Жаркий, сочащийся неоном мегаполис Юго-Восточной Азии. Рабочие-бенгальцы, волокущие с помойки исполинских размеров матрас, подбирают на клумбе избитого бомжа-китайца. Поселившийся на матрасе хозяйственный мужичок Раван полфильма выхаживает горемыку, который, малость оклемавшись, кладет глаз на девушку из соседнего кафе, а потом на его хозяйку — даму сильно забальзаковского возраста с мужем-коматозником, подозрительно напоминающим бомжа-китайца. Девушка, приставленная к коматознику сиделкой, ночует тут же, на антресолях, в обнимку с плюшевым бревном. Дама, которая по понятным причинам тоже спит одна, нервничает из-за китайца и раздает пощечины.
<1>
Раван ревнует. Коматозник видит сны о даме, девушке, Раване, озвученные малайским караоке, музыкой индийского кино и кошачьими завываниями из китайской оперы — мегаполис оказался Куала-Лумпуром, куда, как и в Москву, люди съезжаются различные.
В какой-то момент матрас с клопами превращается в метафизический матрас и переезжает в бетонный долгострой с залитым водой подвалом, где бомж-китаец удит рыбу, на его плече пристраивается гигантский мотылек, Раван испытывает нежность, девушка спит наконец-то не одна, а ревнующая дама, ломая каблуки, исчезает в лабиринте из эшеровских лестниц и пролетов.

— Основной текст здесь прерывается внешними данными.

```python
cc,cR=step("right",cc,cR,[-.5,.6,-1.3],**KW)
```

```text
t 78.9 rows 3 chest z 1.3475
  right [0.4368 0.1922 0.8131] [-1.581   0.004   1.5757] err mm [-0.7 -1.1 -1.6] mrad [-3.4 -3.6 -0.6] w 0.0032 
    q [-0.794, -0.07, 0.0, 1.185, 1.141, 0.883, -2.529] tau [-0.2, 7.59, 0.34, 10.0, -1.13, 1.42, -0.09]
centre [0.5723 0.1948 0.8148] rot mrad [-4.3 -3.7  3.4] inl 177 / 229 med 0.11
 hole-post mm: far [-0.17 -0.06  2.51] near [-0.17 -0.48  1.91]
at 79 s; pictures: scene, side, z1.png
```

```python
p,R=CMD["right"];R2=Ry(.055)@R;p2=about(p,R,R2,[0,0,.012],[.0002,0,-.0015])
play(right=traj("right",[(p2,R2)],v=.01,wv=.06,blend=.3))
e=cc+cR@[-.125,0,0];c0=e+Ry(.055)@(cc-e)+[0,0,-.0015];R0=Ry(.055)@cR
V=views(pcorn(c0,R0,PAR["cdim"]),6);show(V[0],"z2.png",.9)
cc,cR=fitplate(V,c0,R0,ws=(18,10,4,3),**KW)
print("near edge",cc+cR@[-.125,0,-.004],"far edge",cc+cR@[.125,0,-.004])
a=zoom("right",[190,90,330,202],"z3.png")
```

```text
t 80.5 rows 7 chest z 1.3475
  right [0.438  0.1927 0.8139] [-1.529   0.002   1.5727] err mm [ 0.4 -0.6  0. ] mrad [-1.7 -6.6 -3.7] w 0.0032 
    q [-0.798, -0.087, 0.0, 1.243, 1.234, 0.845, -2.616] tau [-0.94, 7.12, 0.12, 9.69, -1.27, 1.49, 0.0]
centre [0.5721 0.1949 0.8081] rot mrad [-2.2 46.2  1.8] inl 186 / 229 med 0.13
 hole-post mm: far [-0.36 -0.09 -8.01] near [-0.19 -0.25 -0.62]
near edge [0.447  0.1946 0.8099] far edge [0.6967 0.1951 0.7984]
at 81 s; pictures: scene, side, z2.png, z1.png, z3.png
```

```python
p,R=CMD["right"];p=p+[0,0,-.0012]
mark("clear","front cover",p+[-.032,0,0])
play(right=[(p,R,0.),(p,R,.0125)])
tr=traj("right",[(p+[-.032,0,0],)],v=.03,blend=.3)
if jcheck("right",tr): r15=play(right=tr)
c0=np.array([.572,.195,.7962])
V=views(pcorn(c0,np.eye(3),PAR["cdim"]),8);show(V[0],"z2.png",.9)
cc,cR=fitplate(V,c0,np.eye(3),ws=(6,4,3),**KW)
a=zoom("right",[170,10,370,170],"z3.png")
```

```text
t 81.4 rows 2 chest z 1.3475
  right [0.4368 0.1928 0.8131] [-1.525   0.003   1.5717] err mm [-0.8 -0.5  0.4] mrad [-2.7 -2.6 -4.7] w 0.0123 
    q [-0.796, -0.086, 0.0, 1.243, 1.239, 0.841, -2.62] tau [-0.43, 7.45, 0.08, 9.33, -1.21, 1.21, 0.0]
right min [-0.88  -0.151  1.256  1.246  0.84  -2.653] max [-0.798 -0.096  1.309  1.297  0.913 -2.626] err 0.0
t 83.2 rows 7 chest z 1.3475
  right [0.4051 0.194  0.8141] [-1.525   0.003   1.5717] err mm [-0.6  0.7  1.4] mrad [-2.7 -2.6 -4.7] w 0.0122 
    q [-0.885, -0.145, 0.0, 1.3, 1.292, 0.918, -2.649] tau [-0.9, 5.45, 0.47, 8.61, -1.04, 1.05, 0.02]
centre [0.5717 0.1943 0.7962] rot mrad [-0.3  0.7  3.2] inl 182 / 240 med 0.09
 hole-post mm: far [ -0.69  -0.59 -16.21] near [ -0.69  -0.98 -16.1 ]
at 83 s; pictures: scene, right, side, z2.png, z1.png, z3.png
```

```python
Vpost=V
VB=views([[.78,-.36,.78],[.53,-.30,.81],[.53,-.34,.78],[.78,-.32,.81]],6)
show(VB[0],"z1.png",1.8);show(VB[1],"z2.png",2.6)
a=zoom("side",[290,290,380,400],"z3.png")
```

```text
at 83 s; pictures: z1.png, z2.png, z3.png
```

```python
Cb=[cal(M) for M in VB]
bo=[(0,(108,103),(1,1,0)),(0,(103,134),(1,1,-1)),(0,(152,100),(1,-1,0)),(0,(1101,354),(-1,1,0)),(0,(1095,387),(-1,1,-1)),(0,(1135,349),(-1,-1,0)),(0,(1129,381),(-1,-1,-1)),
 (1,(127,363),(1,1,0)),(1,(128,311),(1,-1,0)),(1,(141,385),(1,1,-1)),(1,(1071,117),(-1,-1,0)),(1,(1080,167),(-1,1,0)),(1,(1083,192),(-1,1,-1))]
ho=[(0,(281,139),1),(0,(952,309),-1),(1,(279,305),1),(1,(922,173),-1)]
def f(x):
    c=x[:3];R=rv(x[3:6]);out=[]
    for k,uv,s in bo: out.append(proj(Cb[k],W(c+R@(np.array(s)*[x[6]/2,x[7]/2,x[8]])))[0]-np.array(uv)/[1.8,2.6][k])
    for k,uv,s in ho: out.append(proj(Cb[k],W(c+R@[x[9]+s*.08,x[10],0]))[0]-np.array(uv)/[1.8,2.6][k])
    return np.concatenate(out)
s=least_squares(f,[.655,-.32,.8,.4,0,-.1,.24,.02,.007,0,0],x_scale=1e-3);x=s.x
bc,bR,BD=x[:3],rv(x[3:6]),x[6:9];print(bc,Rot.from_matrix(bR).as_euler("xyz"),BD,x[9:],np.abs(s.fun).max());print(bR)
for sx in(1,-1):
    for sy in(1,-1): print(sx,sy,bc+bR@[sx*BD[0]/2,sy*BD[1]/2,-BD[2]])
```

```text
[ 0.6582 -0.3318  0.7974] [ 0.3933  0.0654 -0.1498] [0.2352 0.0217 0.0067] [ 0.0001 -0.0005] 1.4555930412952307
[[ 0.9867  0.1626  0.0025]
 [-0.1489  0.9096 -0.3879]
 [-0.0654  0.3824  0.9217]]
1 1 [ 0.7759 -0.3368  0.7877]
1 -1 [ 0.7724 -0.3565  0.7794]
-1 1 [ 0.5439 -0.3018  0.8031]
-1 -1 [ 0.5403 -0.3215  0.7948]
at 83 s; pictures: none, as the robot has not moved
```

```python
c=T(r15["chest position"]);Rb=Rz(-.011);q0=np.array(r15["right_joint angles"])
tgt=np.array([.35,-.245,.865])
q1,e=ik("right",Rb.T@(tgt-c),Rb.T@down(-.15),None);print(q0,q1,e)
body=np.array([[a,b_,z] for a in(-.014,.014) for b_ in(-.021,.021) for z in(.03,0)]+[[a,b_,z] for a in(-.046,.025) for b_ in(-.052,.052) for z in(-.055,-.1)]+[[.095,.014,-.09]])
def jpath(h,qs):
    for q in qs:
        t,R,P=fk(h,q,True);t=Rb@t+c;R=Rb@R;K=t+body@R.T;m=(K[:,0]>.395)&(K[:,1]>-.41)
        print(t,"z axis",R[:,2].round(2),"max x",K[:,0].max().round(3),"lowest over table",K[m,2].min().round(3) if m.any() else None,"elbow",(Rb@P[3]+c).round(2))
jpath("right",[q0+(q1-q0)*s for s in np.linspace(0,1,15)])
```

Неоновый мегаполис между тем мутнеет от смога горящих по соседству джунглей.
Сейчас, в антракте между зимней и летней клизмами блокбастеров, когда в афише сплошь кретинизм и чушь, очень удачный момент приобщиться к новейшему азиатскому кино.
Где-то катают «Выборы» гениального гонконгца Джонни То и неожиданный хоррор от изобретателя «Проклятий» Шимицу — философскую «Реинкарнацию». Есть еще время посмотреть на «Натюрморт» Цзя Чжанке — венецианского «Золотого льва». Теперь вот Цай Минлянь, которому, ходят слухи, тоже этого льва пророчили…
Похоже, однако, что и львы нам не указ, и отношения с Азией у нас запущенные. Представления о китайском кино находятся на уровне каменного века, то есть 80-х годов, где наши «китайцы» до сих пор и подвизаются на траченных молью пиратских копиях, летая на проволоке, перестреливаясь в небоскребах и злоумышляя против императора. Поэтому с появлением других китайцев, которых весь прочий мир изучает в подробностях битых лет пятнадцать, время от времени вручая «медведя», «пальму» или того же «льва», оказывается, что и гангстеры у Джонни То чересчур «лирические», и планы у Цай Минляня какие-то «затянутые», а «Натюрморт» с китайскими гражданами на большом гидроузле с вкраплениями Мао Цзедуна и НЛО — вообще не пойми про что.
С Цай Минлянем, обозначившимся год назад с удивительным «Капризным облаком», вышел даже небольшой скандальчик.
Один журнал для продвинутой во всех смыслах интеллигенции отказался публиковать рекламный модуль «Не хочу спать одна», поскольку режиссер мало того, что может нести в себе «желтую угрозу» или куриный грипп, но и сексуальная ориентация у него не в правильную сторону повернута, и во всех фильмах он снимает своего любовника — тайваньского актера Ли Каншена. О чем не равнодушные к этой штуке люди раструбили общественности с резвостью просто фантастической.
<3>
Позор, конечно, но крупнейшего режиссера современности приходится защищать от местных критиков, которым, конечно, тоже не хочется спать в гордом одиночестве, но разобраться в своих желаниях они способны лишь на тех киносеансах, где герои предпочтительно неазиатской внешности Конфуция с Буддой не читают, зато пробиваются к сердцам, выбивая дверь ногой и декламируя десять заповедей. Собственно, выбора никто не отменял, и вместо бенгальцев-гастарбайтеров можно, конечно, потратить деньги на «Дерзкие дни». Проблема, скорее, в том, что и в Москве, где якобы предпочитают десять заповедей, и на которую тоже накатывает дым от торфяных пожаров, и где бенгальцев-гастарбайтеров, быть может, больше, чем в городе Куала-Лумпур, потому что их никто не считал, никто так и не снял кино про чудесный метафизический матрас. А от того кино, что наснимали, только и остается, что уплыть на китайском матрасе с глаз долой.